Research Highlights

Read this in Arabic

Cool operation

Published online 5 August 2015

New fabrication techniques are producing efficient ceramic fuel cells that operate at low temperatures.

Tim Reid

A new promising avenue for more efficient fuel cell vehicles lies in protonic ceramic fuel cells (PCFCs). The only drawback is that current ones can only operate at temperatures of 700 to 1,000 °C. 

Now Jianhua Tong, Ryan O’Hayre and co-workers at the Colorado School of Mines, USA, and The Petroleum Institute in Abu Dhabi, UAE, have improved fabrication methods to build PCFCs that operate very effectively at just 500 °C. 

PCFCs’ edge lies in how they could potentially use hydrocarbon fuels directly and don’t require expensive precious-metal catalysts. And with the new modification, the new cells can yield power densities nearly double that of previous low-temperature PCFCs when fuelled by either hydrogen or methane. 
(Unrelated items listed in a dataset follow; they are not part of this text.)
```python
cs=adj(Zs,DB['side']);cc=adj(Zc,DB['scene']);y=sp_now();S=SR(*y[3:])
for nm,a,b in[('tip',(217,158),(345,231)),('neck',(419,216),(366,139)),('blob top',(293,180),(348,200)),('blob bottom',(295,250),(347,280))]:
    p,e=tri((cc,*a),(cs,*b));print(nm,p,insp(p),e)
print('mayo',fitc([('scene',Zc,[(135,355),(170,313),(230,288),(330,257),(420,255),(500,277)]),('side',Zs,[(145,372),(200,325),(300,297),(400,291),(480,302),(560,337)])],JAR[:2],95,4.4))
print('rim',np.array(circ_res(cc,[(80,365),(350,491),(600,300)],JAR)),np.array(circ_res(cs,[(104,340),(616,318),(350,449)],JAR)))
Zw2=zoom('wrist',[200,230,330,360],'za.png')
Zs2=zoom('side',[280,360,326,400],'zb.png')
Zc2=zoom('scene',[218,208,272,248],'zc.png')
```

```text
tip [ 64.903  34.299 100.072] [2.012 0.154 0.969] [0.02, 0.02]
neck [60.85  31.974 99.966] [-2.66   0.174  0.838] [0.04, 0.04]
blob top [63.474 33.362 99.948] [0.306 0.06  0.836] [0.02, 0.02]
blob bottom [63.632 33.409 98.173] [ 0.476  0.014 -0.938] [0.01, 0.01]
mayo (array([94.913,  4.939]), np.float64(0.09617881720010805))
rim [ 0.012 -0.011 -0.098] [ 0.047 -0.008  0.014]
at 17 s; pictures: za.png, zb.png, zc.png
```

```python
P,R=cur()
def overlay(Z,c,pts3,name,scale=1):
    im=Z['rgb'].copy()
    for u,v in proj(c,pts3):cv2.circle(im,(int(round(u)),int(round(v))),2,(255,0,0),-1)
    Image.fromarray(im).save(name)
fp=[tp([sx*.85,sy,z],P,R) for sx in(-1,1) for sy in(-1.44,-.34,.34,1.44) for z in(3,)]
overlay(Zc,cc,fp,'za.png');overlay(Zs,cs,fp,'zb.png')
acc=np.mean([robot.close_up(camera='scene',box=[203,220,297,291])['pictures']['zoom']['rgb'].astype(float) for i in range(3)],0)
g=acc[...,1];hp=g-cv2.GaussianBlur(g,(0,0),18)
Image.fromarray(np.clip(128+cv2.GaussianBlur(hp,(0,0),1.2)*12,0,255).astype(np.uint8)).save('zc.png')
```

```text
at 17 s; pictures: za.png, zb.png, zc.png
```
The researchers adapted a process called solid-state reactive sintering in order to fabricate the anode, electrolyte and cathode of a PCFC in one step, at a low temperature that doesn’t damage the ceramic structure. 

The resulting PCFCs worked best at 500 °C, but also produced measurable power at temperatures as low as 350 °C, and survived 1,400-hour tests without degrading. In their paper, published in Science1, the researchers express hope that their method could “provide a commercially practical, simple, and low-cost approach to scalable solid state ceramic devices.”